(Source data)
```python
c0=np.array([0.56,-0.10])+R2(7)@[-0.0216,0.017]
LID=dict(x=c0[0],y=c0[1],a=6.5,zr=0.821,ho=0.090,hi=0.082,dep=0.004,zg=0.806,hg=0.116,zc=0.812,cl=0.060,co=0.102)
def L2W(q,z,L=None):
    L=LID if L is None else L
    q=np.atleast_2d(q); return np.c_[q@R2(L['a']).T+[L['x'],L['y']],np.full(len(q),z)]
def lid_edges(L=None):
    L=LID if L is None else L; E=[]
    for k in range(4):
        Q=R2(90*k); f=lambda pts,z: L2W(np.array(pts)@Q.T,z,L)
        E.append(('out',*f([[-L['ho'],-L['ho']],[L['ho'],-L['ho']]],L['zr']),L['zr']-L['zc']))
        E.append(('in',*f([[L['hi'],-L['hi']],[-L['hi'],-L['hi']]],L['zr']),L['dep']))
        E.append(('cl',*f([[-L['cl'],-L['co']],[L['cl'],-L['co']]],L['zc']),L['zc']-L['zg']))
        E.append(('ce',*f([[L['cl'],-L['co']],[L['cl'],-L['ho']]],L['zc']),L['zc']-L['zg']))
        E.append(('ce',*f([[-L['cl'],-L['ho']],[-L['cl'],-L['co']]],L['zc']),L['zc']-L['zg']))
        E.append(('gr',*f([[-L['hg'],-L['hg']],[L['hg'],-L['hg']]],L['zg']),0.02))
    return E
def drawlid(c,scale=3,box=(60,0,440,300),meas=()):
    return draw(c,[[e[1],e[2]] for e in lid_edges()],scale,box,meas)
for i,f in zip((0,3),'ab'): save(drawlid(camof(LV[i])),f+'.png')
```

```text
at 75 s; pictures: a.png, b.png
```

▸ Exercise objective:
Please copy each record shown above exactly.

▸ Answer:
```python
c0=np.array([0.56,-0.10])+R2(7)@[-0.0216,0.017]
LID=dict(x=c0[0],y=c0[1],a=6.5,zr=0.821,ho=0.090,hi=0.082,dep=0.004,zg=0.806,hg=0.116,zc=0.812,cl=0.060,co=0.102)
def L2W(q,z,L=None):
    L=LID if L is None else L
    q=np.atleast_2d(q); return np.c_[q@R2(L['a']).T+[L['x'],L['y']],np.full(len(q),z)]
def lid_edges(L=None):
    L=LID if L is None else L; E=[]
    for k in range(4):
        Q=R2(90*k); f=lambda pts,z: L2W(np.array(pts)@Q.T,z,L)
        E.append(('out',*f([[-L['ho'],-L['ho']],[L['ho'],-L['ho']]],L['zr']),L['zr']-L['zc']))
        E.append(('in',*f([[L['hi'],-L['hi']],[-L['hi'],-L['hi']]],L['zr']),L['dep']))
        E.append(('cl',*f([[-L['cl'],-L['co']],[L['cl'],-L['co']]],L['zc']),L['zc']-L['zg']))
        E.append(('ce',*f([[L['cl'],-L['co']],[L['cl'],-L['ho']]],L['zc']),L['zc']-L['zg']))
        E.append(('ce',*f([[-L['cl'],-L['ho']],[-L['cl'],-L['co']]],L['zc']),L['zc']-L['zg']))
        E.append(('gr',*f([[-L['hg'],-L['hg']],[L['hg'],-L['hg']]],L['zg']),0.02))
    return E
def drawlid(c,scale=3,box=(60,0,440,300),meas=()):
    return draw(c,[[e[1],e[2]] for e in lid_edges()],scale,box,meas)
for i,f in zip((0,3),'ab'): save(drawlid(camof(LV[i])),f+'.png')
```

```text
at 75 s; pictures: a.png, b.png
```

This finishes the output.